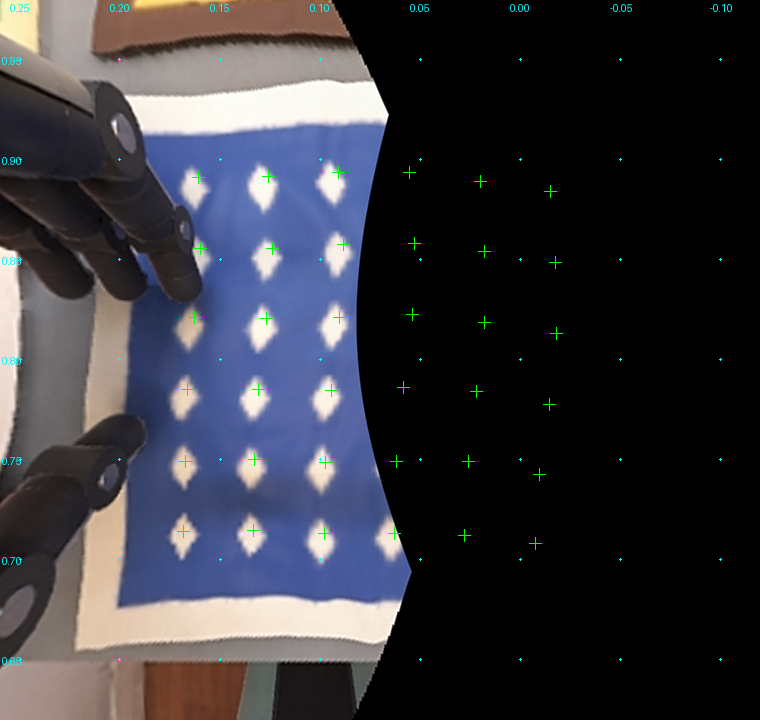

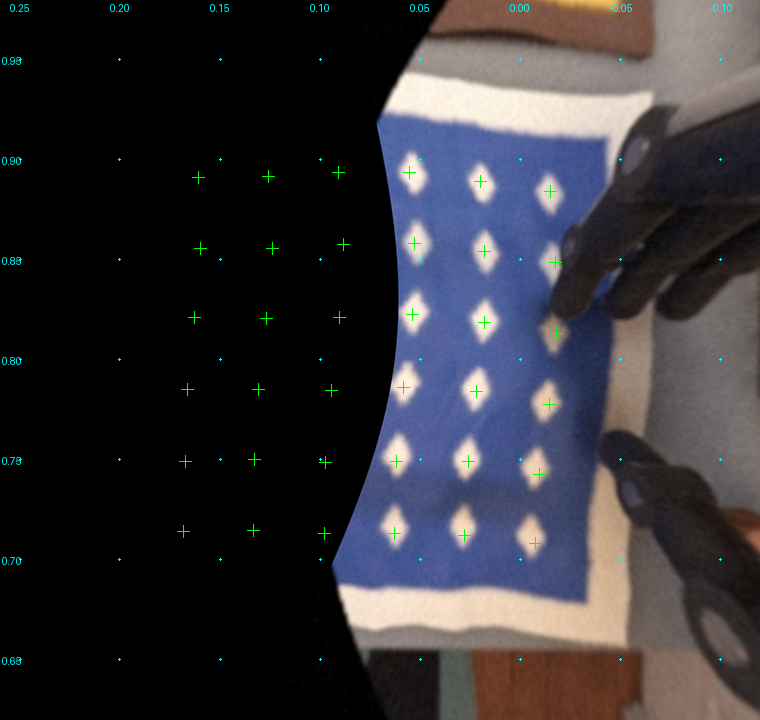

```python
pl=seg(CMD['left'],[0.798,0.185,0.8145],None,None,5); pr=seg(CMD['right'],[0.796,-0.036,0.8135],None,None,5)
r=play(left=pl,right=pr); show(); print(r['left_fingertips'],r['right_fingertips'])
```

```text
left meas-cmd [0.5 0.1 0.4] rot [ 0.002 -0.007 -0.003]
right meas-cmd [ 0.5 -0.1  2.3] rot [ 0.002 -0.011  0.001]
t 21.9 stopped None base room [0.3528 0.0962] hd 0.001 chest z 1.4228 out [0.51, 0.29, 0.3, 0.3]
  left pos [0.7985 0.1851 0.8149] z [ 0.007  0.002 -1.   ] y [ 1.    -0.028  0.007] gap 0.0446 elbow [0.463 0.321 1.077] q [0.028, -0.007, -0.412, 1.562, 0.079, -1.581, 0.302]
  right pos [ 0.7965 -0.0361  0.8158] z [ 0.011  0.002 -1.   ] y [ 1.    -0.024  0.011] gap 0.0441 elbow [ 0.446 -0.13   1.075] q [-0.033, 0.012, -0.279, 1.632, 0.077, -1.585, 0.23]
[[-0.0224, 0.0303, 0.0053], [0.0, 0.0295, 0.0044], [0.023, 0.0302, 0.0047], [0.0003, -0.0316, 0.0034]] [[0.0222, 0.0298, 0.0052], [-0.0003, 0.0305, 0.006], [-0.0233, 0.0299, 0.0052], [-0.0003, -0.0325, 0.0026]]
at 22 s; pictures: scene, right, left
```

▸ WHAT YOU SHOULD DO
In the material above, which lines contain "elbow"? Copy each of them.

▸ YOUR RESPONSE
  left pos [0.7985 0.1851 0.8149] z [ 0.007  0.002 -1.   ] y [ 1.    -0.028  0.007] gap 0.0446 elbow [0.463 0.321 1.077] q [0.028, -0.007, -0.412, 1.562, 0.079, -1.581, 0.302]
  right pos [ 0.7965 -0.0361  0.8158] z [ 0.011  0.002 -1.   ] y [ 1.    -0.024  0.011] gap 0.0441 elbow [ 0.446 -0.13   1.075] q [-0.033, 0.012, -0.279, 1.632, 0.077, -1.585, 0.23]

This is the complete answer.